A new class of investment vehicles may soon hit the market: The Capital Market Authority (CMA) published draft regulations (pdf) proposing to roll out Simplified Investment Funds (SIFs) in a bid to deepen and draw capital into the asset management industry. The proposed rules, part of the CMA’s broader push to diversify the Kingdom’s capital markets, will be open for public consultation on Istitlaa until Thursday, 6 November.
The pitch: SIFs will allow fund managers and unitholders to set their own contractual terms, including liquidation rules, unit classes, and reporting policies. The new fund structure is designed to cut costs and boost flexibility, explicitly modeled after Limited Partnership structures used globally, the regulator said in a separate statement.
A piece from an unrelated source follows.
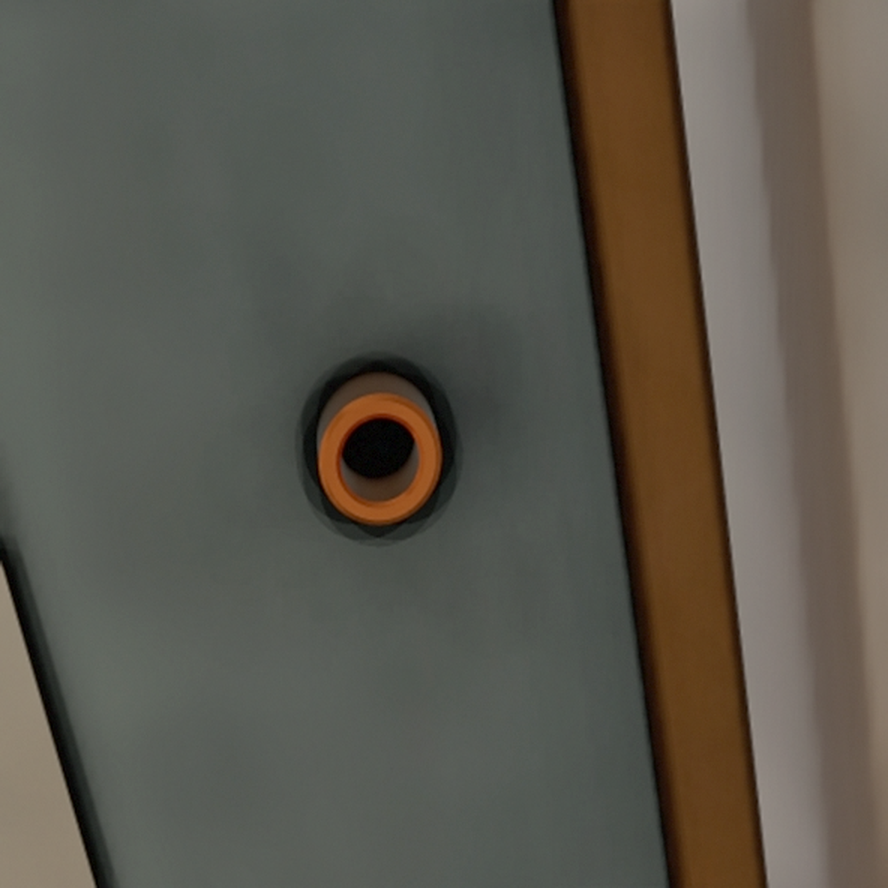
Locally licensed managers will be allowed to offer SIF units only to institutional clients, while those holding an offshore securities business license may market them to non-resident foreigners, government entities, local banks, ins. firms and other qualified investors. Funds formed as special purpose entities would also be exempt from appointing a custodian.
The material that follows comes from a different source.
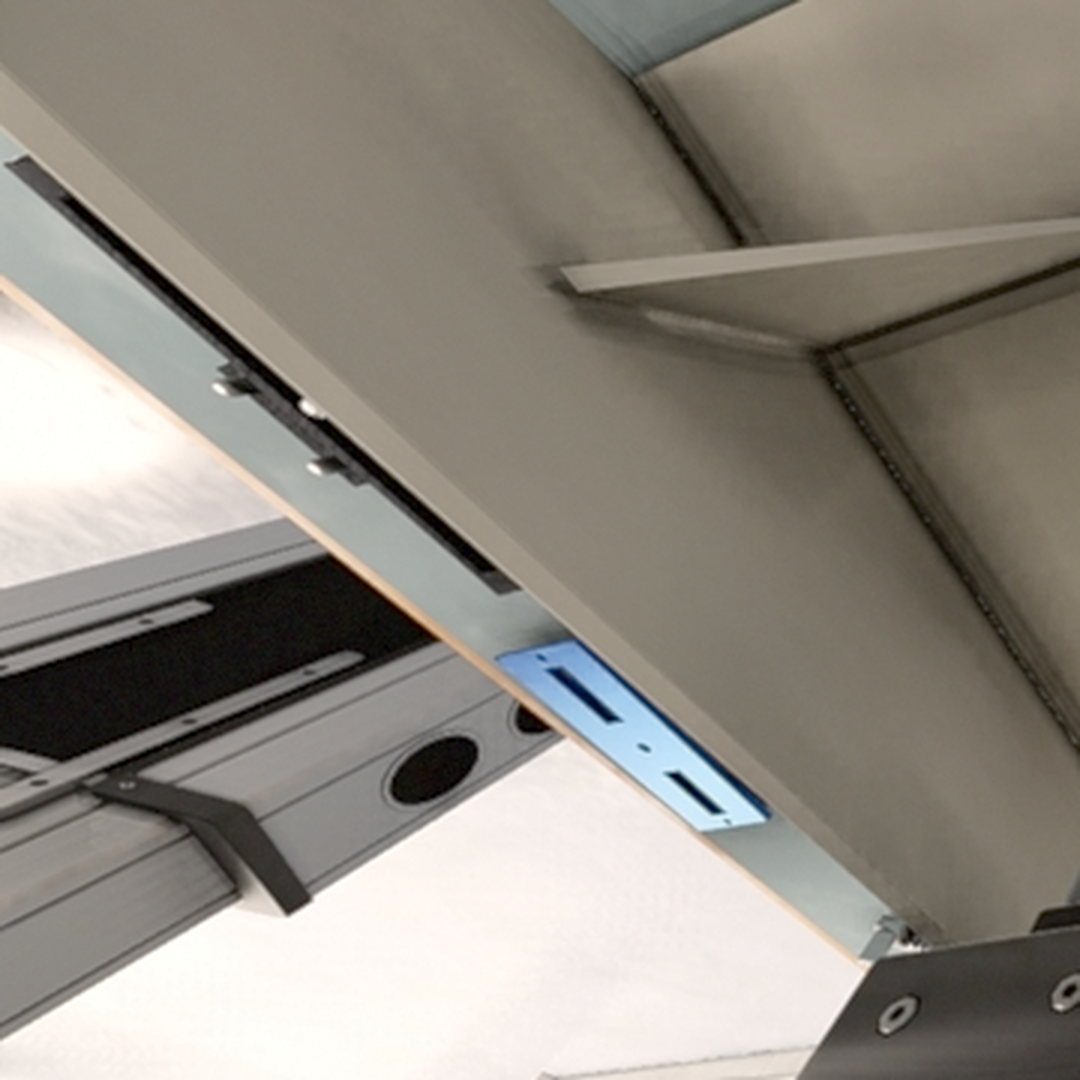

The framework also introduces a new investor-protection mechanism, requiring managers to keep detailed registers of unitholders, maintain records for 10 years, and ensure independent audits of annual financial statements. Real estate exposure would be allowed only for funds run by offshore-licensed managers.
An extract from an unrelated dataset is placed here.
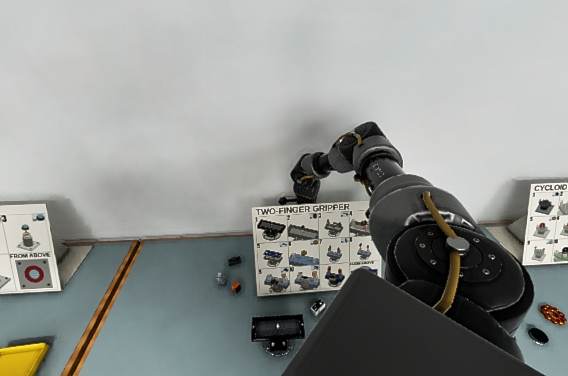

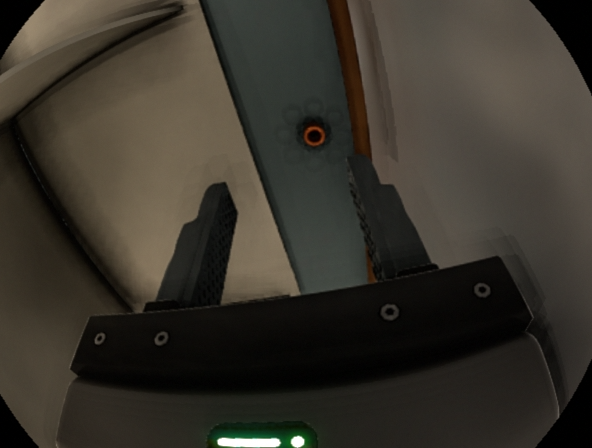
IN CONTEXT- The move builds on the CMA’s broader plan to align local regulation with global fund standards. The new regime complements the Offshore Securities Business License the CMA rolled out for consultation in June, which allows capital market institutions to offer securities services abroad and manage Saudi assets for international clients, cutting through red tape with lighter capital and operational requirements.
DATA POINT- The domestic asset management sector surpassed SAR 1 tn (USD 267 bn) in 2024, up nearly 21% y-o-y, with investment funds accounting for the bulk of the total, the press release said. S&P Global expects the industry’s AUM to climb to about USD 500 bn by 2030, up from USD 295 bn as of March, driven by regulatory reforms, broader product diversity, and easier market access.